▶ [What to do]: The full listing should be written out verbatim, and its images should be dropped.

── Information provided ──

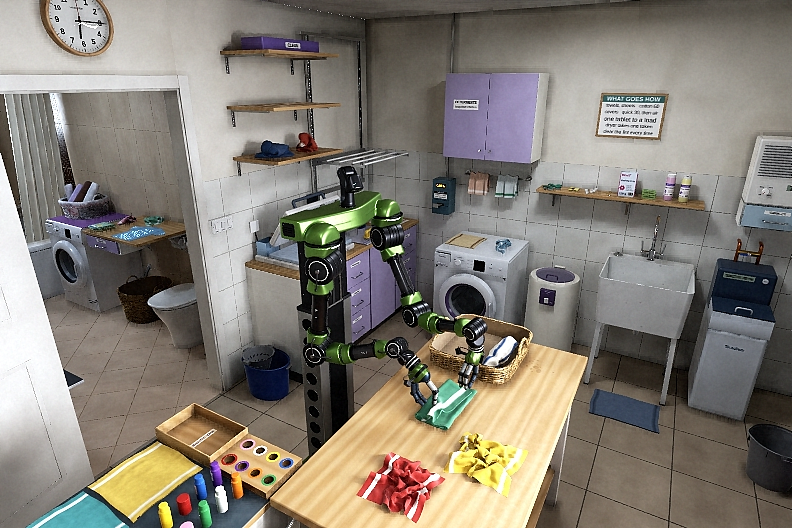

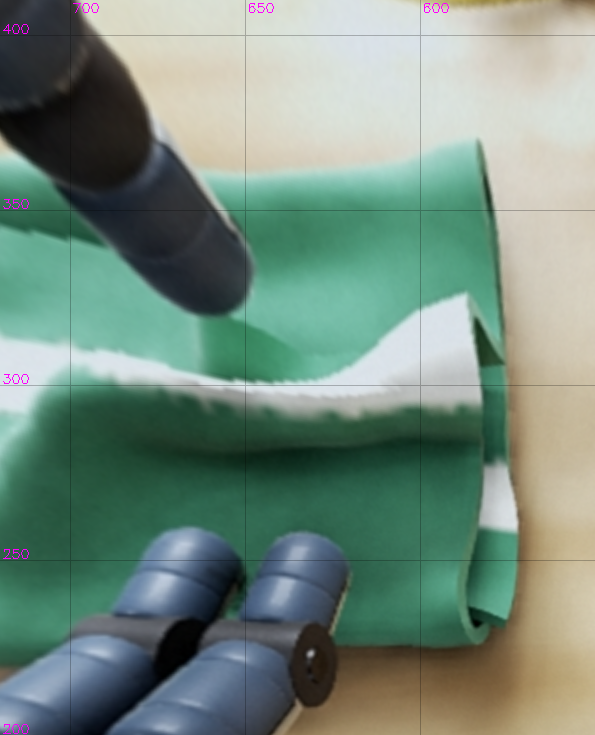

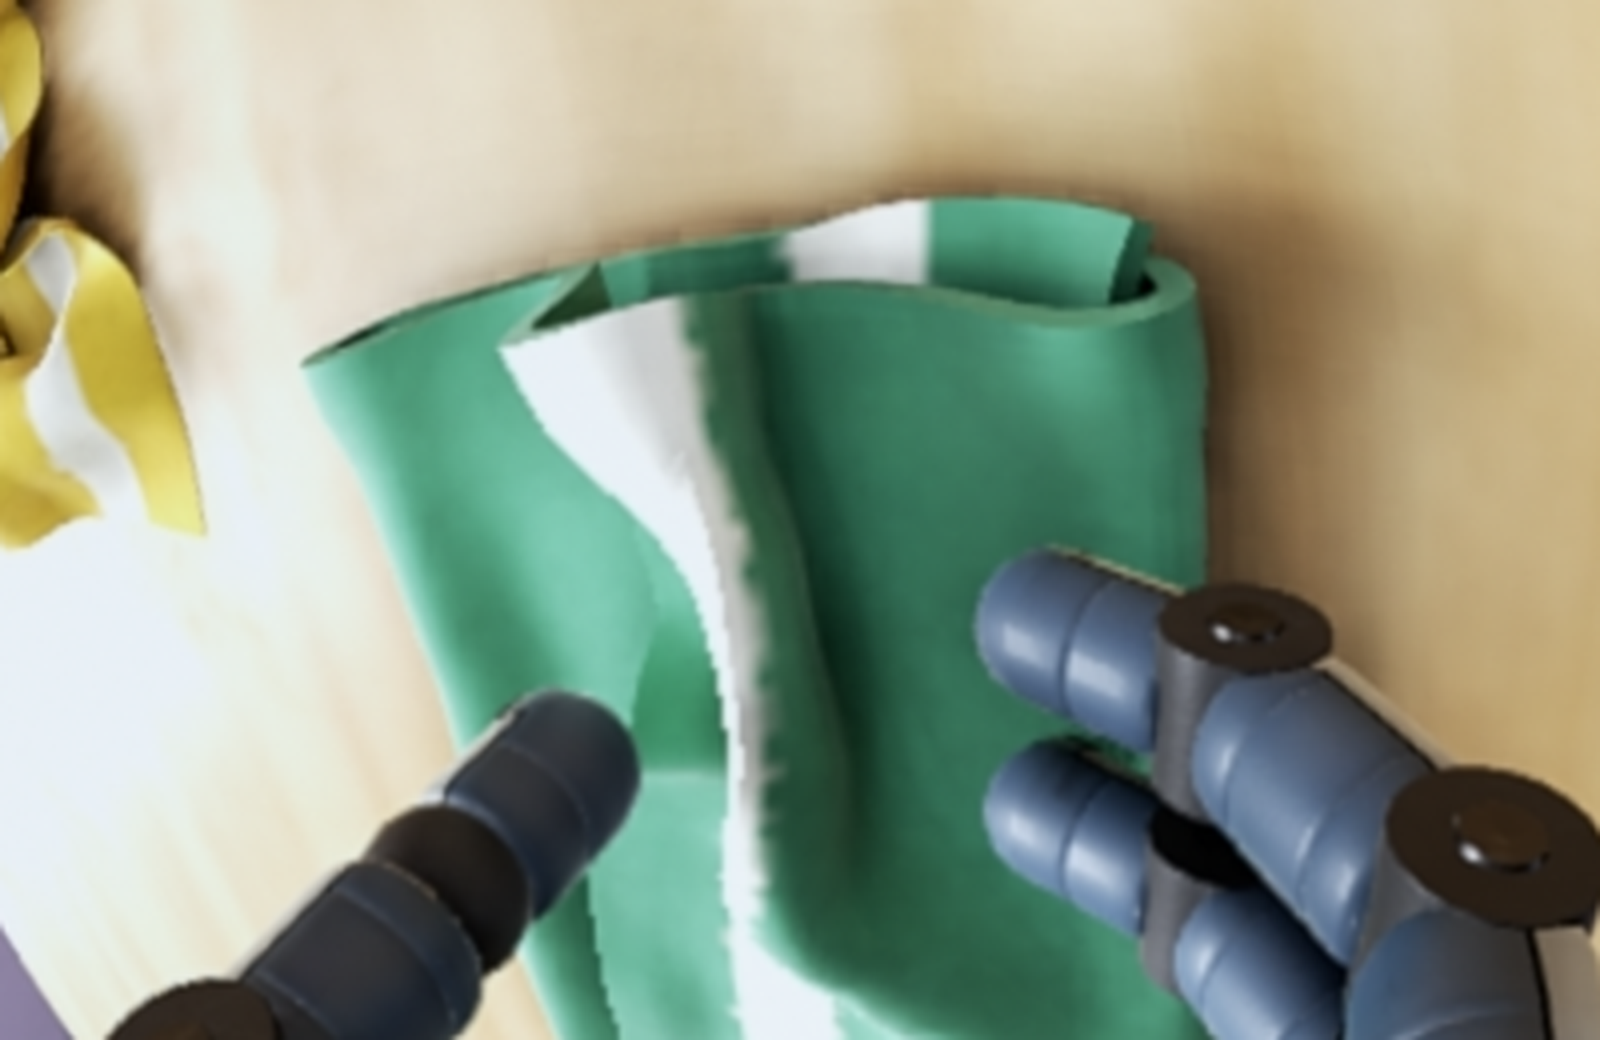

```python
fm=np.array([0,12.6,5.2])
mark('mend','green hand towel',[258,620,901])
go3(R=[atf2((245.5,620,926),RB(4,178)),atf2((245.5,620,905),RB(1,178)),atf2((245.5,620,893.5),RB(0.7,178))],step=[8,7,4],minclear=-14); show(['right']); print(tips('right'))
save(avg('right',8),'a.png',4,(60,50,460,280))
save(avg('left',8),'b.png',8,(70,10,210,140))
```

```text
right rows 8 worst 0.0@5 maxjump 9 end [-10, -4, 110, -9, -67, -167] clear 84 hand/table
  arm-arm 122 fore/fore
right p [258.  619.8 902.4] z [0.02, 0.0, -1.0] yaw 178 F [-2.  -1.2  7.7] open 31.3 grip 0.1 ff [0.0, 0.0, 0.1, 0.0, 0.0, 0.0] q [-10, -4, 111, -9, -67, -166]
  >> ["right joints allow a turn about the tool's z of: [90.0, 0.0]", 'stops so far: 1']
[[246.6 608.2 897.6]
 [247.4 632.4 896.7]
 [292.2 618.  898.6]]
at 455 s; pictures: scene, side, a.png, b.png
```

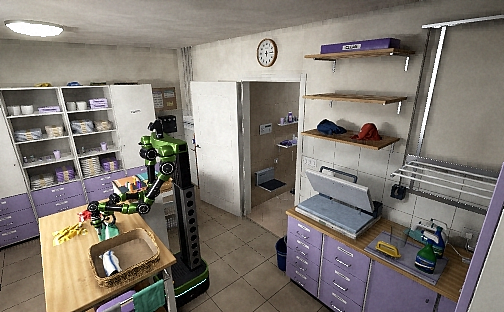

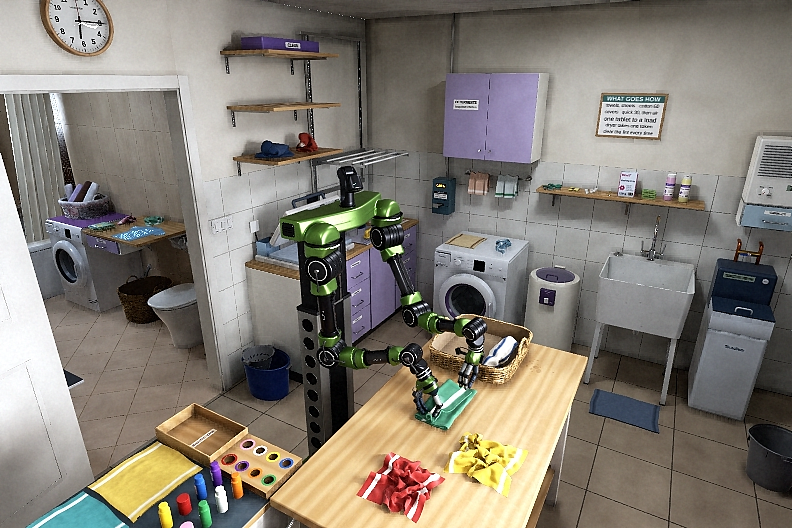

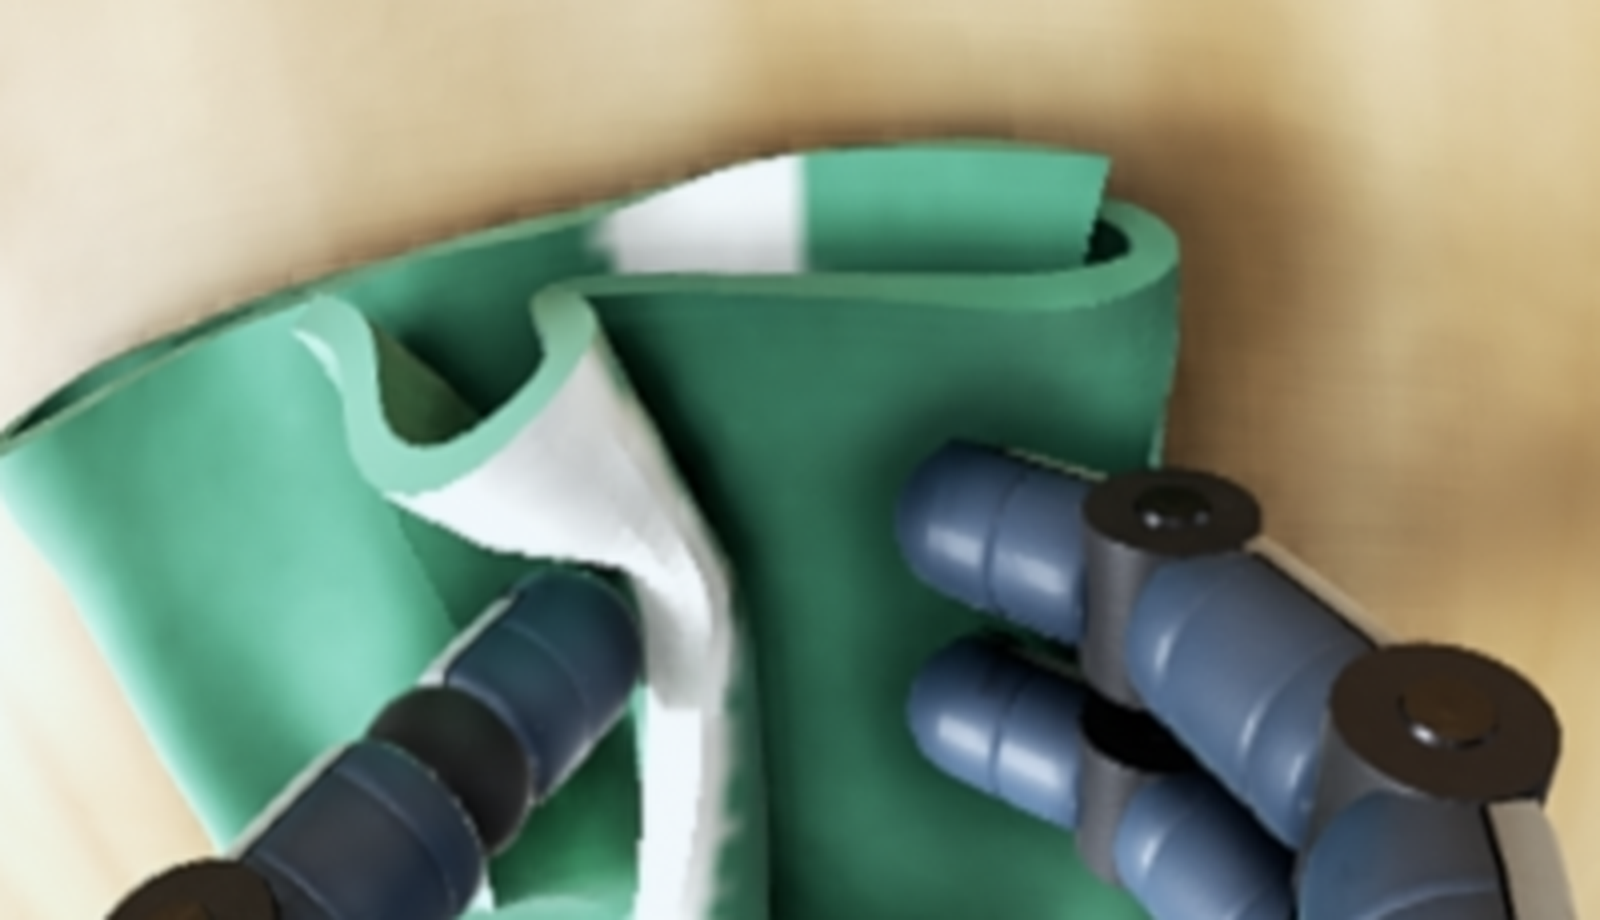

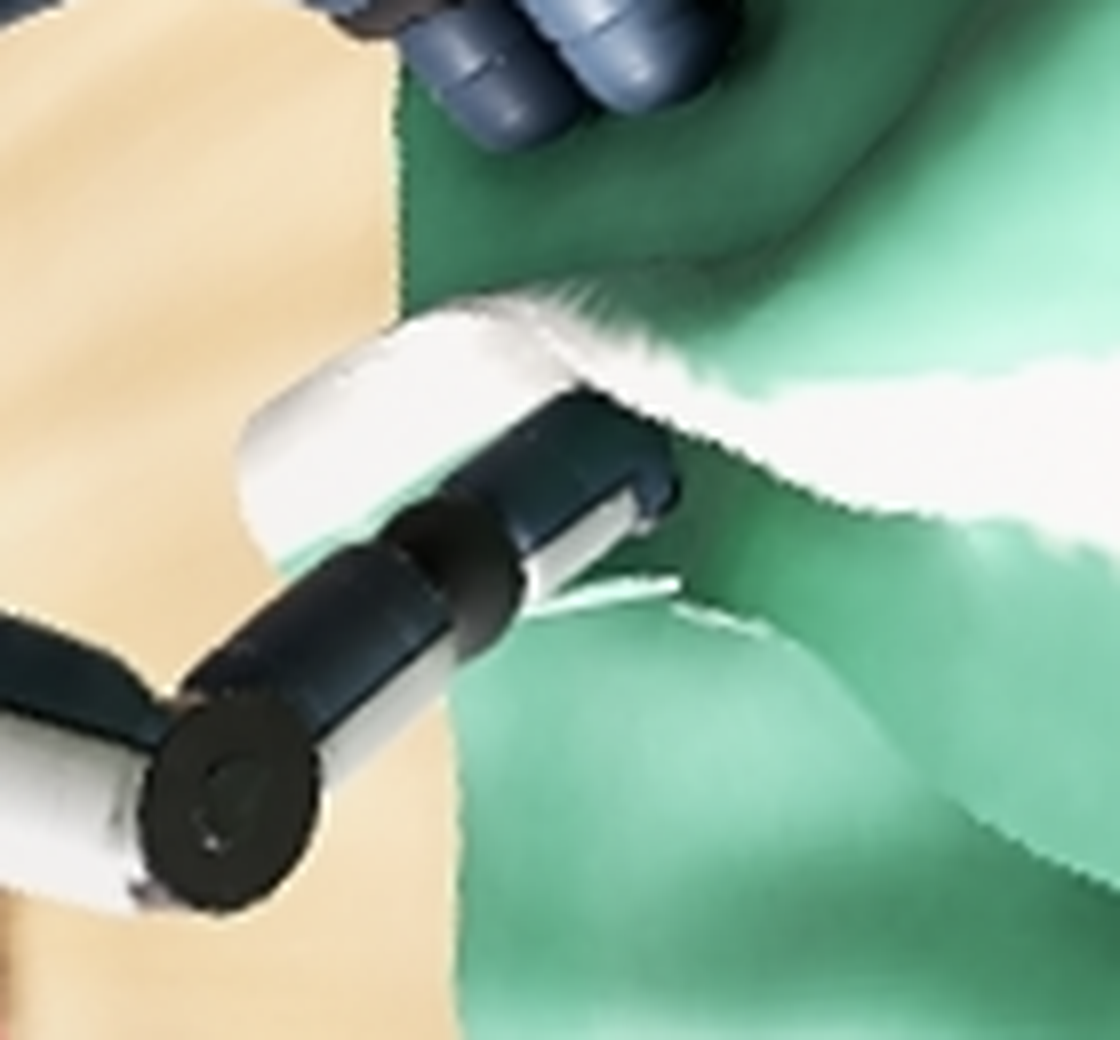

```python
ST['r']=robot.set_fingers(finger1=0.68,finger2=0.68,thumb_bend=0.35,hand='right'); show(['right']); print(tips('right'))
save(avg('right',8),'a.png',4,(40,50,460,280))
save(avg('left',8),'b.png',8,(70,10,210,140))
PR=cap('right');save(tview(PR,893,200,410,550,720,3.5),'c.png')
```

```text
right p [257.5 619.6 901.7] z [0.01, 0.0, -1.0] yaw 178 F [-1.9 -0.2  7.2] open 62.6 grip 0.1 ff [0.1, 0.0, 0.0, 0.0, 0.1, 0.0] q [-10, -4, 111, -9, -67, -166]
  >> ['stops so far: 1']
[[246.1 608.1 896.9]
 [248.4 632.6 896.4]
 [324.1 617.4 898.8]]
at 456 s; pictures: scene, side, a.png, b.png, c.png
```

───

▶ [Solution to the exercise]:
```python
fm=np.array([0,12.6,5.2])
mark('mend','green hand towel',[258,620,901])
go3(R=[atf2((245.5,620,926),RB(4,178)),atf2((245.5,620,905),RB(1,178)),atf2((245.5,620,893.5),RB(0.7,178))],step=[8,7,4],minclear=-14); show(['right']); print(tips('right'))
save(avg('right',8),'a.png',4,(60,50,460,280))
save(avg('left',8),'b.png',8,(70,10,210,140))
```

```text
right rows 8 worst 0.0@5 maxjump 9 end [-10, -4, 110, -9, -67, -167] clear 84 hand/table
  arm-arm 122 fore/fore
right p [258.  619.8 902.4] z [0.02, 0.0, -1.0] yaw 178 F [-2.  -1.2  7.7] open 31.3 grip 0.1 ff [0.0, 0.0, 0.1, 0.0, 0.0, 0.0] q [-10, -4, 111, -9, -67, -166]
  >> ["right joints allow a turn about the tool's z of: [90.0, 0.0]", 'stops so far: 1']
[[246.6 608.2 897.6]
 [247.4 632.4 896.7]
 [292.2 618.  898.6]]
at 455 s; pictures: scene, side, a.png, b.png
```





```python
ST['r']=robot.set_fingers(finger1=0.68,finger2=0.68,thumb_bend=0.35,hand='right'); show(['right']); print(tips('right'))
save(avg('right',8),'a.png',4,(40,50,460,280))
save(avg('left',8),'b.png',8,(70,10,210,140))
PR=cap('right');save(tview(PR,893,200,410,550,720,3.5),'c.png')
```

```text
right p [257.5 619.6 901.7] z [0.01, 0.0, -1.0] yaw 178 F [-1.9 -0.2  7.2] open 62.6 grip 0.1 ff [0.1, 0.0, 0.0, 0.0, 0.1, 0.0] q [-10, -4, 111, -9, -67, -166]
  >> ['stops so far: 1']
[[246.1 608.1 896.9]
 [248.4 632.6 896.4]
 [324.1 617.4 898.8]]
at 456 s; pictures: scene, side, a.png, b.png, c.png
```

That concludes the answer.